Member of Parliament for Lancaster and Wyre
- In office 1 May 1997 – 11 April 2005
- Preceded by: Constituency established
- Succeeded by: Ben Wallace

Personal details
- Born: 30 September 1953 (age 72) Northumberland, England
- Party: Your Party (since 2025)
- Other political affiliations: North East Party (2014–2025) Labour (1979–2014)
- Spouse: Susan Williams
- Education: Lancaster University, University of Warwick

= Hilton Dawson =

British politician

Thomas Hilton Dawson (born 30 September 1953) is a British politician who was the Labour Party Member of Parliament (MP) for Lancaster and Wyre from 1997 until 2005.

Dawson became the chairman of the North East Party in 2014, and was the party's candidate in the 2021 Hartlepool by-election.

==Early life==
Dawson was born on 30 September 1953 in Northumberland, England. He is the son of Harry Dawson and his wife Sally, both teachers. He attended Ashington County Grammar School (now known as Ashington Academy) on Green Lane in Ashington. At the University of Warwick, he gained a BA in Politics and Philosophy in 1975. From Lancaster University, he gained a Diploma in Social Work.

He worked as a social work manager from 1983 to 1997, involving children's homes, fostering and adoption, and day care.

==Parliamentary career==

Dawson was elected as the Labour MP for the newly created Lancaster and Wyre constituency at the 1997 general election, which saw his party return to power after 18 years in opposition. He was re-elected for the marginal seat at the 2001 general election.

In 2004, Dawson announced he would not be seeking re-election at the next general election, seeking to return to work in children's services. The local Constituency Labour Party selected Anne Sacks as its new candidate, but the seat was won by the Conservative Party candidate, Ben Wallace, with a 4.5% swing away from Labour.

==After Parliament==
Dawson became CEO of Shaftesbury Young People. In April 2009, he was appointed chief executive of the British Association of Social Workers.

Hilton left BASW in January 2013 by mutual agreement, and now runs his own company called Northumbria People. In March 2013 he published Frank Renner's Bairns – Looking at the world through the lives of a Northumbrian Family. He is chair of the Newbiggin by the Sea Genealogy Project.

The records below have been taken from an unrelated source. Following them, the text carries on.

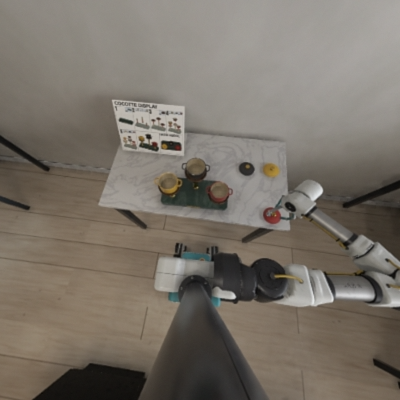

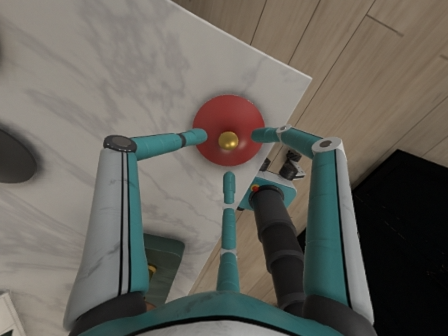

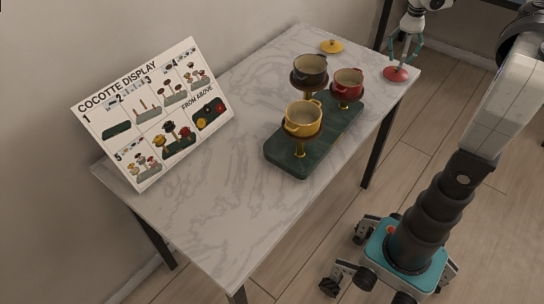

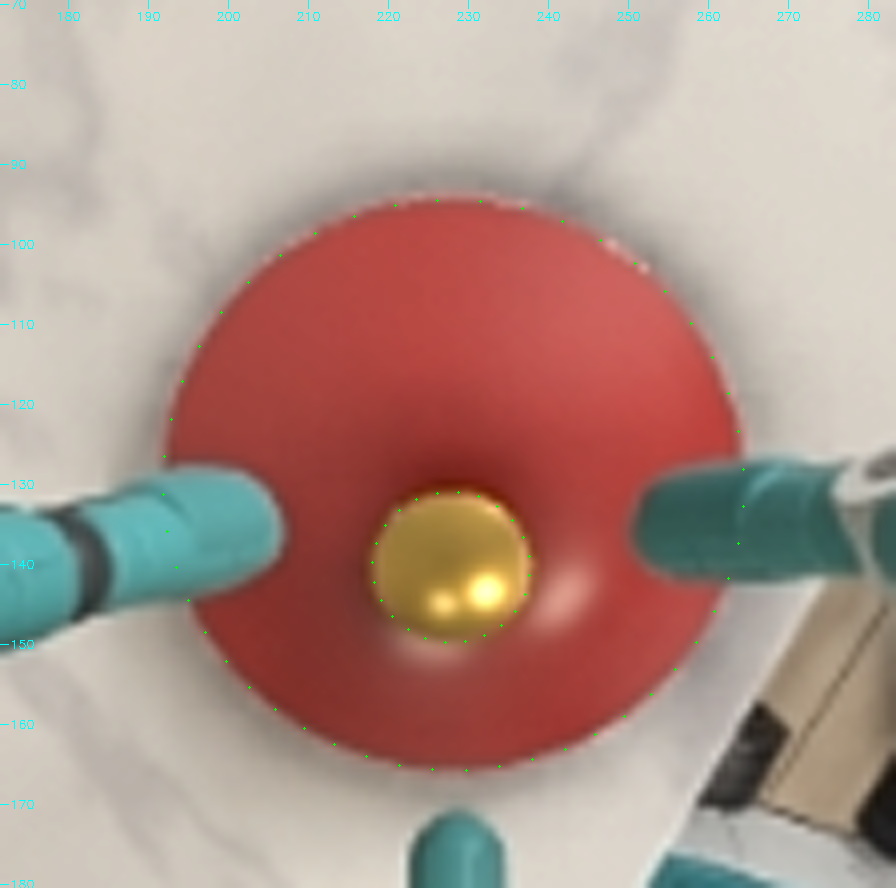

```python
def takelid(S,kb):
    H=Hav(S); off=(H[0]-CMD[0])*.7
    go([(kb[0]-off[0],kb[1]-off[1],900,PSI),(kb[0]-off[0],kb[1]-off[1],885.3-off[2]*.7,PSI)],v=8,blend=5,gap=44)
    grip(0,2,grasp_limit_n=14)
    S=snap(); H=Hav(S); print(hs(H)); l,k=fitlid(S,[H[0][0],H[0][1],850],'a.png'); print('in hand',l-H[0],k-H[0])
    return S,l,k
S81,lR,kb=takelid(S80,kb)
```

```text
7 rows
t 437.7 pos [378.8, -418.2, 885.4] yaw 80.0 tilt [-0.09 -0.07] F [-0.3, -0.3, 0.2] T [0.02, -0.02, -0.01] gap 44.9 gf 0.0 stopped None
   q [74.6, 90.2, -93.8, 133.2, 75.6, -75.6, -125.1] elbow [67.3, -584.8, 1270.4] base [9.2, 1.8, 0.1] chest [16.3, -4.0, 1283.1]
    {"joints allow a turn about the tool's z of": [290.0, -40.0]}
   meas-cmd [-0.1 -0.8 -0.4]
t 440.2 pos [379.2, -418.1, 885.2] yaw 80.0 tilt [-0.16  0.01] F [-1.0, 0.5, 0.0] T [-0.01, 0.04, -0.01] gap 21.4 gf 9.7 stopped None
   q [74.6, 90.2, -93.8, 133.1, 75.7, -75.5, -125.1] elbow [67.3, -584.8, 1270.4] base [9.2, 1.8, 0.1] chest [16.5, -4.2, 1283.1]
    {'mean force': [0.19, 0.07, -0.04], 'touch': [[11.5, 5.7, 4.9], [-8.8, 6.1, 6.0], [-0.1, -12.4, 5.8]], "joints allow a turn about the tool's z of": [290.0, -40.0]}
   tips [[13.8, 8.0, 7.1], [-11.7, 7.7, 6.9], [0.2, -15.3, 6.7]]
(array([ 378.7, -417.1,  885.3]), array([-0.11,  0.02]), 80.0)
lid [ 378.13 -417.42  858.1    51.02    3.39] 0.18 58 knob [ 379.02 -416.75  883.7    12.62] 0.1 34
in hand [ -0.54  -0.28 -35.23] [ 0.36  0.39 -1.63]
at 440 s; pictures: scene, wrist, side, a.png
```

In 2014, Dawson left the Labour Party and became the chairman of the North East Party. In March 2021, Dawson was selected as the party's candidate for the 2021 Hartlepool by-election. He received 163 votes, placing tenth of sixteen candidates.

In 2025, Dawson spoke at the Your Party Founding Conference.

==Personal life==
Dawson married Susan Williams on 11 August 1973. They have two daughters and four grandchildren. He is a supporter of Sunderland.